Она осторожно кивнула. Да… Она помнила и Настю, и Яна. Красивая была пара… Что-то в голосе, во взгляде, в выражении лица Сергея пугало её. Сталь в глазах цвета старинного серебра. Льдинки. Вздувшиеся на шее, на руках вены, желваки на скулах.
– Твой папаша когда-нибудь говорил тебе, что с ней случилось? – продолжил он. – Говорил, что её нашли мёртвой в грязной канаве?
Глаза Яси расширились от ужаса. Она с недоверием мотнула головой – то ли в его слова не верила, то ли в то, что ещё не прозвучало. Осмысление накатило раньше, чем наружу полилось, посыпалось прошлое. Грязь, ложь… И она посреди всего этого. Посреди лжи, посреди воняющей гнилью правды.
– Так говорил?! – Сергей ухватил её за плечо. – Отвечай!
Яся снова всхлипнула и помотала головой. Он и так знал, что никто ей ничего не говорил. Паззл… Он бы и сам догадался. Догадался бы, если бы позволил мыслям пролезть в голову. Но собственный член оказался важнее разума. Чёртов придурок! Яна он выслушал, не перебивая. Несколько слов и присланная фотография. Вот они – единые кусочки паззла, сложившиеся в цельную картинку. В фотографию некрасивой девочки из прошлого, девочки, превратившейся в соблазнительную молодую женщину. Женщину, случайно или нет оказавшуюся под колёсами его автомобиля. Яся. Слава. Ярослава. Ярослава Романова, мать её! Будь она проклята! Она и вся её семья! И скоты-братья, и суицидница мать, и безвольный отец, сколотивший состояние, но так и не сумевший воспитать достойных детей.
– Отвечай! – потребовал он и как следует тряхнул её.

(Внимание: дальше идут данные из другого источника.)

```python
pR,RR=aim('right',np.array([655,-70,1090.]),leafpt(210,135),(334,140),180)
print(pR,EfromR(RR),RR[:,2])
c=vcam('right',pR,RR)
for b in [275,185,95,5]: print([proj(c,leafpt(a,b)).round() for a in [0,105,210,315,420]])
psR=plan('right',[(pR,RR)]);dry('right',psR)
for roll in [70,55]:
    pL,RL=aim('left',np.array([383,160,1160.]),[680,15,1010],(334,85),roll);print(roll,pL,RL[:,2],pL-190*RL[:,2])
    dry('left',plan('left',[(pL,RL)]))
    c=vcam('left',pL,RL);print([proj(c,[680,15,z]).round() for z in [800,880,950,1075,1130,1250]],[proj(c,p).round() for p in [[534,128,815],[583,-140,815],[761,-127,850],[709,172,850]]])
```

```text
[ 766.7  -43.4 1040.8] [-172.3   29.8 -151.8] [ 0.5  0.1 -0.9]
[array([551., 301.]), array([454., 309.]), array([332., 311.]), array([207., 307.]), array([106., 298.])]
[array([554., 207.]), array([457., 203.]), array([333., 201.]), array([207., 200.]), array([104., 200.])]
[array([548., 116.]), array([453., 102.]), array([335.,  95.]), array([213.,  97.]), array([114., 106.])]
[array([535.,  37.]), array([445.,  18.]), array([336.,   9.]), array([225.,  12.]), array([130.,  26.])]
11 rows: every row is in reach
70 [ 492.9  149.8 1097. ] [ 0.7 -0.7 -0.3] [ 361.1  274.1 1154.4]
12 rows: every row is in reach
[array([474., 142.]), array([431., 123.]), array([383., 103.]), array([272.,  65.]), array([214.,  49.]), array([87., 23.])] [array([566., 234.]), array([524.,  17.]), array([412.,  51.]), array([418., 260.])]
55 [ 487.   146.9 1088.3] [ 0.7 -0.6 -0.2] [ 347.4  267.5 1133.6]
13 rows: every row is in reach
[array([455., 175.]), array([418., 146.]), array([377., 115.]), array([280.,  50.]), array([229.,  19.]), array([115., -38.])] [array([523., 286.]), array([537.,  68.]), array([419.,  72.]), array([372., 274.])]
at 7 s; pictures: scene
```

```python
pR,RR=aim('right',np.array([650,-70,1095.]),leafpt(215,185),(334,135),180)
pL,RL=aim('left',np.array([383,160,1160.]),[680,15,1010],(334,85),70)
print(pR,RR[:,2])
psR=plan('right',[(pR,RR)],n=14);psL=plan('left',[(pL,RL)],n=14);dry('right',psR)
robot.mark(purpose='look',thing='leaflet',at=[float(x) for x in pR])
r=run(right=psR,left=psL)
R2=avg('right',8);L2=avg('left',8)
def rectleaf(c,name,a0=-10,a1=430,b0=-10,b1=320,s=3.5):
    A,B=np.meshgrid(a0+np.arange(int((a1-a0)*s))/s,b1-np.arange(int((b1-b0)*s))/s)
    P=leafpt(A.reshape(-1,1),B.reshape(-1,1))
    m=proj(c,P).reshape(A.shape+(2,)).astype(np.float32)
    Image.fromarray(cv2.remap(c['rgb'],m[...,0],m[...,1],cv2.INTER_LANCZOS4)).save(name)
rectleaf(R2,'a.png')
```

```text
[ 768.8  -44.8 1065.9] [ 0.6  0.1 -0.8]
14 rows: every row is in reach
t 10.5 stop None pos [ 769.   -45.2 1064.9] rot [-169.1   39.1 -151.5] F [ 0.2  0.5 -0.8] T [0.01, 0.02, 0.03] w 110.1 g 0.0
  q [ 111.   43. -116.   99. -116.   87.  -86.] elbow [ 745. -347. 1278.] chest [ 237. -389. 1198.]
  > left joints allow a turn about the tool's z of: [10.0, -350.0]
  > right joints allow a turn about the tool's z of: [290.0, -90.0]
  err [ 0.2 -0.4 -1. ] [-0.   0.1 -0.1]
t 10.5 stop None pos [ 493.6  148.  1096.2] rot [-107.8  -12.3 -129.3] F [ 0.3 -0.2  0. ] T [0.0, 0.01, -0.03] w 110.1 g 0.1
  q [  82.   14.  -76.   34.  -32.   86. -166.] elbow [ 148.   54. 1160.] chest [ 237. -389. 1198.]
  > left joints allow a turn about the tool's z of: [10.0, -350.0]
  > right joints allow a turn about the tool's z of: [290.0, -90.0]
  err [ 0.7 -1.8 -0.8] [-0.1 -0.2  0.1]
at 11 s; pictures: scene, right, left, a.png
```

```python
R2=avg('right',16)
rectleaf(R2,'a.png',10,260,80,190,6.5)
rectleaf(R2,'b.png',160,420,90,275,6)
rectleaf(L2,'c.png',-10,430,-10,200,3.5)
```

– Нет! Нет! – закричала она. – Не говорил! Никто мне ничего не говорил!
– Кто бы сомневался.
– Он грубо оттолкнул её от себя. Злость бурлила в венах. Сука! Как же близко она подобралась. Вся их семейка подбиралась слишком близко… - Твои ублюдки-братья оттрахали её, а потом удушили и бросили, как дохлую псину. Им всегда было мало. Баб, денег… Твари! А твой отец клал на всё. Деньги… Деньги же могут всё, правда? Вот религия вашей грёбанной семьи?
– Перестань! – Ей хотелось заткнуть уши. Хотелось, чтобы он замолчал – не знать, не слышать. Слёзы градом катились по лицу, из груди вырывалось тяжёлое дыхание. – Перестань… - взмолилась она.
– Не нравится? – Её слёзы больше его не трогали. Прошлое нахлынуло, щупальцами оплело сознание. Чёрное, грязное, мерзкое, оно проникало внутрь – в сердце, в душу, травило и жгло. – Мне тоже не нравится. Не нравится, когда богатые ублюдки вроде твоих братцев насилуют и убивают беременных женщин. Гниды… Достать бы их с того света и наизнанку вывернуть! Слишком лёгкая смерть…
– Это ведь не был несчастный случай? – сквозь слёзы спросила Ярослава, заведомо зная правду.
Он не ответил. На миг взгляды их встретились, а после Сергей отвернулся.
– У тебя есть десять минут, чтобы взять всё, что посчитаешь нужным, - снова сказал он. – Можешь брать всё, что хочешь. Потом я вызову тебе такси.
Её колотило. Прошлое и настоящее обрушилось на неё безжалостным дождём из колючих веток шиповника, размокших стен её собственного лабиринта и влажной прелой листвы с удушающим сладковатым запахом гнили. Что бы она ни сказала ему сейчас – всё бесполезно. Всё бесполезно. Её братья, мать, отец… Мирок, и без того шаткий, хрупкий, разлетелся на миллиард осколков, и она стояла посреди всего этого, зная, что любой шаг причинит боль. Шаг, и в ноги её вопьются острые грани стёкол.